Buying a home in Philadelphia is one of the biggest purchases you’ll make. Before you shop around the market for your new house, it’s best to have a clear idea about mortgages.
First, let’s define what a mortgage is. A mortgage is a loan you apply for when buying a property. You can think of it as a means to own a house without having to pay the whole selling price upfront. Since you’re not paying the full price, mortgages allow you to make repayments over time. Most mortgages last up to 30 years, but this period can be shorter or longer depending on the type of mortgage you sign up for. After repaying your whole loan, that is when you can truly say that you own your house free and clear.
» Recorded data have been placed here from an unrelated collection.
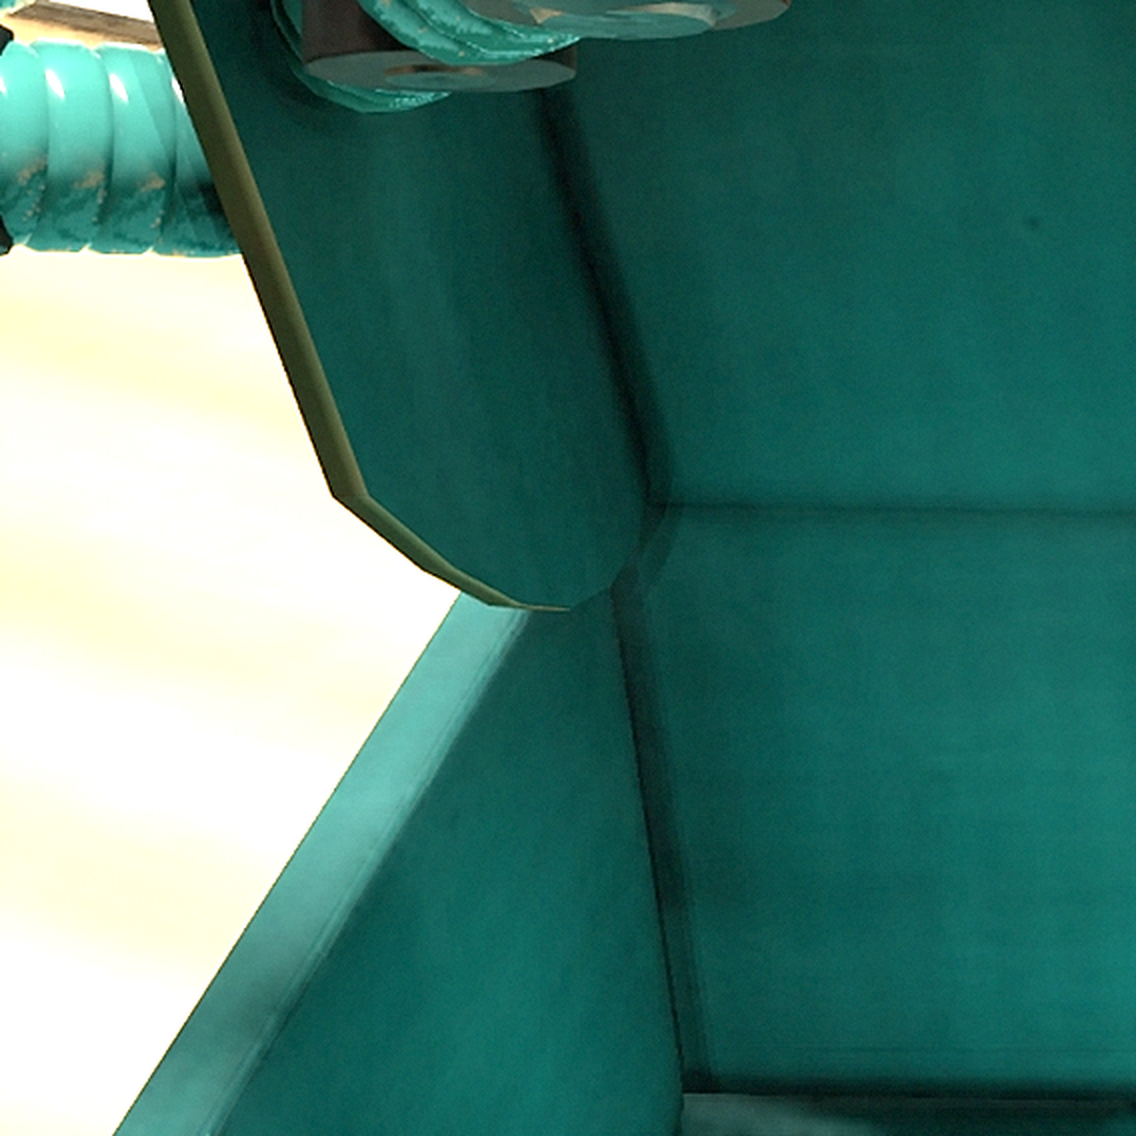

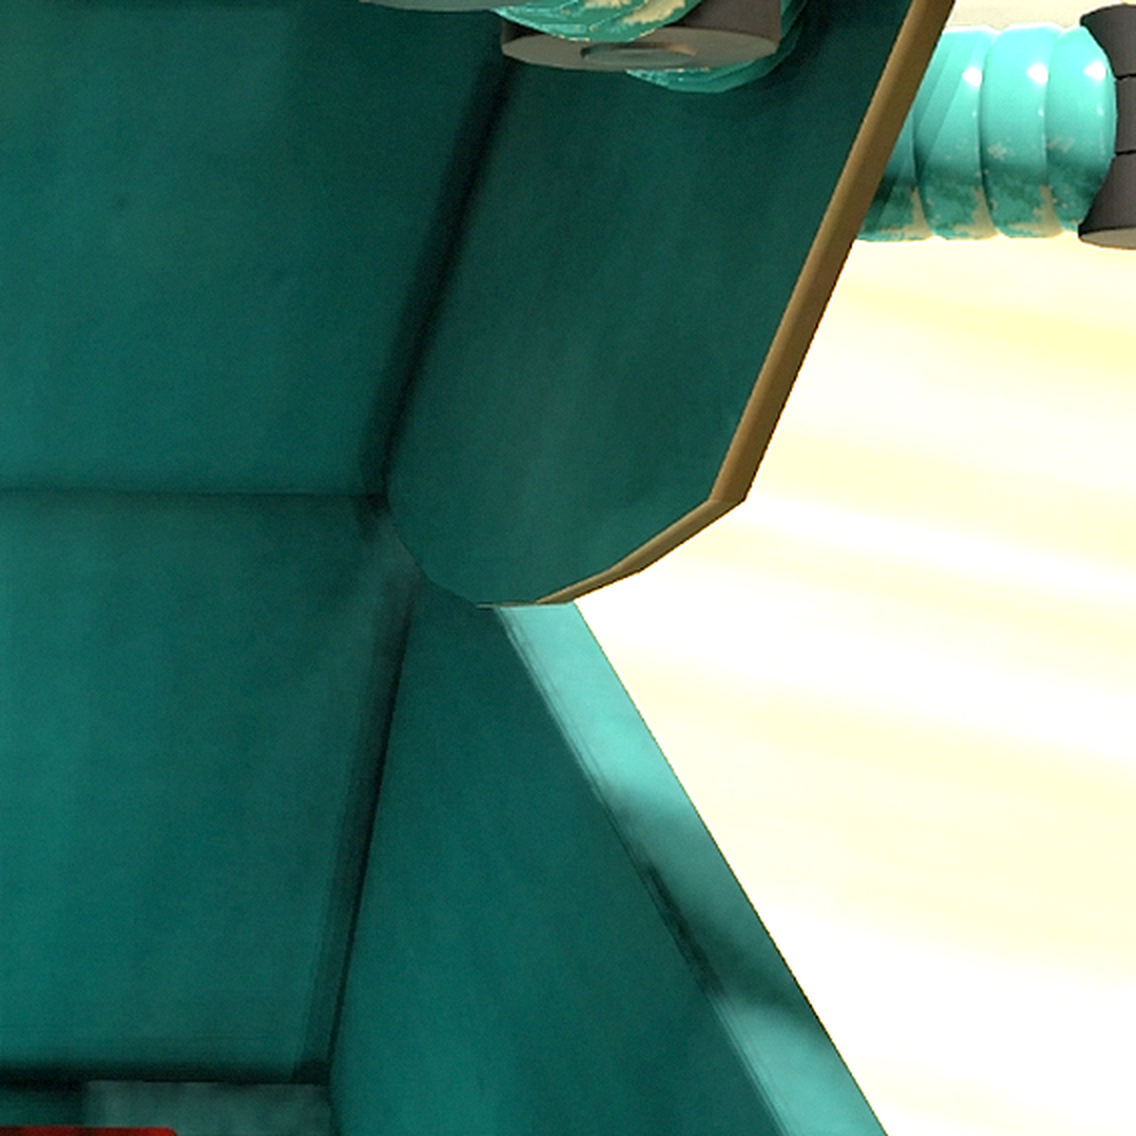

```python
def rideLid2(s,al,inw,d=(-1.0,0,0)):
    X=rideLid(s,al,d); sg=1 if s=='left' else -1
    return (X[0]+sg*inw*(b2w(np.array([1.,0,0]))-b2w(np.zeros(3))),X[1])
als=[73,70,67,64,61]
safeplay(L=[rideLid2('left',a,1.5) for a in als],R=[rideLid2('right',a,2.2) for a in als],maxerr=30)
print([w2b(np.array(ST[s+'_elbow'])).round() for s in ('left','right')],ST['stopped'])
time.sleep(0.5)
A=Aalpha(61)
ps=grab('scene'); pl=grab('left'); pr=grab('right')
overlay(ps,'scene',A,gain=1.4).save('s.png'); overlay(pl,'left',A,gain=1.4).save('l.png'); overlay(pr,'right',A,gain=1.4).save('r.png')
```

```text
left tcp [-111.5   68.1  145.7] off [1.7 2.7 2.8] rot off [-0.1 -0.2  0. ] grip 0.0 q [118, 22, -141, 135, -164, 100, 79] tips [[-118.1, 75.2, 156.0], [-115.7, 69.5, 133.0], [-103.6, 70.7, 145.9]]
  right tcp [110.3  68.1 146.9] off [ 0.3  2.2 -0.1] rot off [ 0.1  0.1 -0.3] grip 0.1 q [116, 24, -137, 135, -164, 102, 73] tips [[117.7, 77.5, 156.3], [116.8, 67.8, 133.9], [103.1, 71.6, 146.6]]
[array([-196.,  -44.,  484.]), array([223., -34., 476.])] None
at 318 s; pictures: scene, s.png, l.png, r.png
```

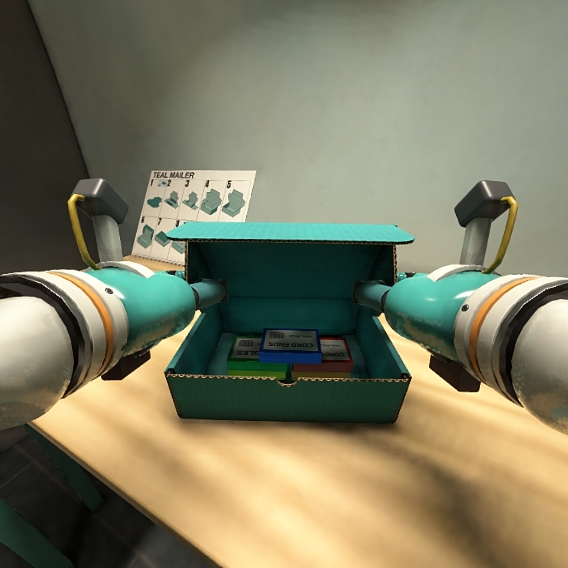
How do you apply for a mortgage?
There are many ways to sign up for a mortgage. You can either apply with a bank or a mortgage company. Once you have chosen, your lender will inquire about the type of mortgage you want and how long you prefer it to be.
Different lenders have their own set of requirements before they approve your application. This could include documents about your identification, income, assets, and liabilities. Lenders ask for this data as proof that you’re able to make repayments in case the interest rate goes up.
How do you get approved for a mortgage?
Aside from paperwork, you will also need to factor in your credit score. Your credit score gives the lender an overview of your spending habits. A high score translates the ability to make repayments while a low score does not. You need a score of over 600 to get approved for a mortgage. Check your credit score to know your current status. If you have a low score, you can slowly raise it by paying your bills on time and lowering your debt.
Another thing to consider when applying for a mortgage is your down payment deposit. The minimum down payment varies per lender, but on average, you will need to make a 3.5% deposit. The higher down payment you make, the lesser your mortgage loan will be in the long run.
What happens after your mortgage application is approved?
Your lender will give you a binding offer and documents which explain the terms of your mortgage. You will also get a seven-day reflection period to think about and review the implications of your lender’s offer.
Unless you’re experienced in buying property, it would be wise to work with an expert. The Ranieri Team can process your mortgage loan for you so you can move to your new home in no time.
What happens if you can’t pay your mortgage?
Your property gets foreclosed. If you can’t make payments in time, your lender will foreclose your property to settle the rest of your loan. This means that you will be evicted and your house will be put on sale. You can prevent missing mortgage payments by being aware of what you can and can’t afford. Pick out a mortgage plan that fits in with your budget so you don’t have to struggle in the future. Learning about how do mortgages work now will save you from a whole lot of trouble later on.